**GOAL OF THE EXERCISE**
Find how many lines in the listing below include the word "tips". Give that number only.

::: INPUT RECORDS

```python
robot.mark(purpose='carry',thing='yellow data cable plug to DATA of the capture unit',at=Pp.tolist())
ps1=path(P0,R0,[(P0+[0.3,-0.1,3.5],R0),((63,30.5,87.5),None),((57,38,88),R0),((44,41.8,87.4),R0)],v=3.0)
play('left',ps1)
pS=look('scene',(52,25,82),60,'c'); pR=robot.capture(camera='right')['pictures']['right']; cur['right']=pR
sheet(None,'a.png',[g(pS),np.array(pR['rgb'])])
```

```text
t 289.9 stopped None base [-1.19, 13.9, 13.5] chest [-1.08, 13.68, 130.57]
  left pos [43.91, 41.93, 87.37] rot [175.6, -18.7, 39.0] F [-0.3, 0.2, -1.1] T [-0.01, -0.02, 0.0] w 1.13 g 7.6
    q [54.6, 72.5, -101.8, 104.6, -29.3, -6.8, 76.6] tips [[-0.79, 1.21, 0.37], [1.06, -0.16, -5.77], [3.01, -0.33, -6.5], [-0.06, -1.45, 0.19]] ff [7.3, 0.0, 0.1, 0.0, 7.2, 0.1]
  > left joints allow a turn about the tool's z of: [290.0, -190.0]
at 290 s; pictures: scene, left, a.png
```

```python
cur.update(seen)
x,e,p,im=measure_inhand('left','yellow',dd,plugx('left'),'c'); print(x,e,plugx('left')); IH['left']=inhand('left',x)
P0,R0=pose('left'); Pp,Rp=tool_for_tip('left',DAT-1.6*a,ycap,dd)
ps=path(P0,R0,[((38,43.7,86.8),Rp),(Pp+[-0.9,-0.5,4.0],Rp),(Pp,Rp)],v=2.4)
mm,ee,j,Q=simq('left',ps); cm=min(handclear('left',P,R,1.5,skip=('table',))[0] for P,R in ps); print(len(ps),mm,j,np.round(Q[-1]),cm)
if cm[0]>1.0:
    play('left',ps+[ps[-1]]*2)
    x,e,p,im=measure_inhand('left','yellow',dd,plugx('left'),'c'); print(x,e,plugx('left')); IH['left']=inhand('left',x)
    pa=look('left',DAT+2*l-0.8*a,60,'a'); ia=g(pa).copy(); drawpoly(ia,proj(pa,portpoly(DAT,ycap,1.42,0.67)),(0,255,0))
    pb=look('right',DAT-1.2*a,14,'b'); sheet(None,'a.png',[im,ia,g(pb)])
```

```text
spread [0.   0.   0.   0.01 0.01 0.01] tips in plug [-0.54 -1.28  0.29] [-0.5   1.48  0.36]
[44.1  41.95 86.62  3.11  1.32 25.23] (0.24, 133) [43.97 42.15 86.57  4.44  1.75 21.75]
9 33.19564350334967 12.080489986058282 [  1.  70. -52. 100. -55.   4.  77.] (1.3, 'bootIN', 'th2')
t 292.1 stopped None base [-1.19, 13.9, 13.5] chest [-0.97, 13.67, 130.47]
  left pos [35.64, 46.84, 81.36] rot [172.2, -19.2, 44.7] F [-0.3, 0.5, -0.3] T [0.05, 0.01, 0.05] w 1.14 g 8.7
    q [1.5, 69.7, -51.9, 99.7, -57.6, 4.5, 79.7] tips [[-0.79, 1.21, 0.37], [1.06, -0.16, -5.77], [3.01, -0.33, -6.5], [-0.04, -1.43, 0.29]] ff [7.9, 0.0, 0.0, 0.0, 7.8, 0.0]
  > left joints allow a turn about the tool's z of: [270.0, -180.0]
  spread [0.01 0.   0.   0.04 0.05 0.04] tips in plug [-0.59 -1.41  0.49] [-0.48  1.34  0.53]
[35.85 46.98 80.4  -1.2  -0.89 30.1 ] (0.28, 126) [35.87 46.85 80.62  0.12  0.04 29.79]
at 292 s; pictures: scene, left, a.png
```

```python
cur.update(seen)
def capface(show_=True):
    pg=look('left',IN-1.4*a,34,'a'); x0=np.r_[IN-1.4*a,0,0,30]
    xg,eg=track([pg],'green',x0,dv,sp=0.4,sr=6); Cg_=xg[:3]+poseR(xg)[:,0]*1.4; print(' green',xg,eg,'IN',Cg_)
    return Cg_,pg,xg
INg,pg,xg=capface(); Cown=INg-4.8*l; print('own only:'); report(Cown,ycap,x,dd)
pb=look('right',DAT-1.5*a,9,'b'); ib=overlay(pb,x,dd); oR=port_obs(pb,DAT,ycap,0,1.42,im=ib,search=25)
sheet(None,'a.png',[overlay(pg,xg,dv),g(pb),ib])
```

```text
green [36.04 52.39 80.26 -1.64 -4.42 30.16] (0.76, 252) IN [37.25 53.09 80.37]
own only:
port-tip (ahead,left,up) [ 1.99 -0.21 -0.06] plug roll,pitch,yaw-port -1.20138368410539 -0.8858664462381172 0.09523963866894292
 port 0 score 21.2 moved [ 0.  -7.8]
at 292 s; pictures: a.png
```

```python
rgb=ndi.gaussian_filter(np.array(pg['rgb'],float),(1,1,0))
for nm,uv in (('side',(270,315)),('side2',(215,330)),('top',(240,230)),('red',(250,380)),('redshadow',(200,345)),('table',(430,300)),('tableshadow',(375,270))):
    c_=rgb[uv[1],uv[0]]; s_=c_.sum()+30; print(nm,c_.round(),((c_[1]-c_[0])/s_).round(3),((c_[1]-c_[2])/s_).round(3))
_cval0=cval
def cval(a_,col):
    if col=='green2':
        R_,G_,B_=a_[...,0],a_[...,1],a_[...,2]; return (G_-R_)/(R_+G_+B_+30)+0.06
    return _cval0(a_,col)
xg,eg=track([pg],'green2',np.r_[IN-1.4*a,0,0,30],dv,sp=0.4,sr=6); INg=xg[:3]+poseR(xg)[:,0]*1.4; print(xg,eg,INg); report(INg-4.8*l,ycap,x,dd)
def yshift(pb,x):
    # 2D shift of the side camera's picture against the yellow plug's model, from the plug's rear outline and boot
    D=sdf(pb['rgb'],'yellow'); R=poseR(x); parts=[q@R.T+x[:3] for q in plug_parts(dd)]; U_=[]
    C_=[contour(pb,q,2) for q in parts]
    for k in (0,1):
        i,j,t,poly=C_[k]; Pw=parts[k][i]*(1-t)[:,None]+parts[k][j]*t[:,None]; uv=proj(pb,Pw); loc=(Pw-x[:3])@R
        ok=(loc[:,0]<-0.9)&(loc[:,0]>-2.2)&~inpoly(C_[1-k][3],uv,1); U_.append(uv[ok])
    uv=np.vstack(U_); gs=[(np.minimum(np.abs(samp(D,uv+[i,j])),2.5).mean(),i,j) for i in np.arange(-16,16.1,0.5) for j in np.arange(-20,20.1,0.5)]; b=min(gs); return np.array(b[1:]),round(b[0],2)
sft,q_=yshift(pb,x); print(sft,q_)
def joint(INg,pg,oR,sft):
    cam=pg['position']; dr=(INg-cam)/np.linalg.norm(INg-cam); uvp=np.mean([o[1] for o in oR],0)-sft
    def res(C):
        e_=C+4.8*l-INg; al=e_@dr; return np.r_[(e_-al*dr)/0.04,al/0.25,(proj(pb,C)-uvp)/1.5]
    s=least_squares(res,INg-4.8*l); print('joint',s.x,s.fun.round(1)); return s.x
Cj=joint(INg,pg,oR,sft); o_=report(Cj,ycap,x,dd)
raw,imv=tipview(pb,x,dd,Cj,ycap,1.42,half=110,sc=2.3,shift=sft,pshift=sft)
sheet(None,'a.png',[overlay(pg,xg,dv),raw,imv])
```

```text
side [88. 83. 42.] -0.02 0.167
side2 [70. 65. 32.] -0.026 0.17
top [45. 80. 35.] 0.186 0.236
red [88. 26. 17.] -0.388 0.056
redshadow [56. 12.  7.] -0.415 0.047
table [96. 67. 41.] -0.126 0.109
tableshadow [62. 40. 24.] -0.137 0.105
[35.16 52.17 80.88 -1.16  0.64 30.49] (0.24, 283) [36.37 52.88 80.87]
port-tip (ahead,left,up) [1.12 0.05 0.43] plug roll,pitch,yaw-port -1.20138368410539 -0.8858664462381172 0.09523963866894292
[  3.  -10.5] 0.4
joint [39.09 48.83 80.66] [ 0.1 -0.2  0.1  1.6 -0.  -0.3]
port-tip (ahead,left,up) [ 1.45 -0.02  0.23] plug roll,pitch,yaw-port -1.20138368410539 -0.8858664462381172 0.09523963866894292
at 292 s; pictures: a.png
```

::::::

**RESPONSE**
4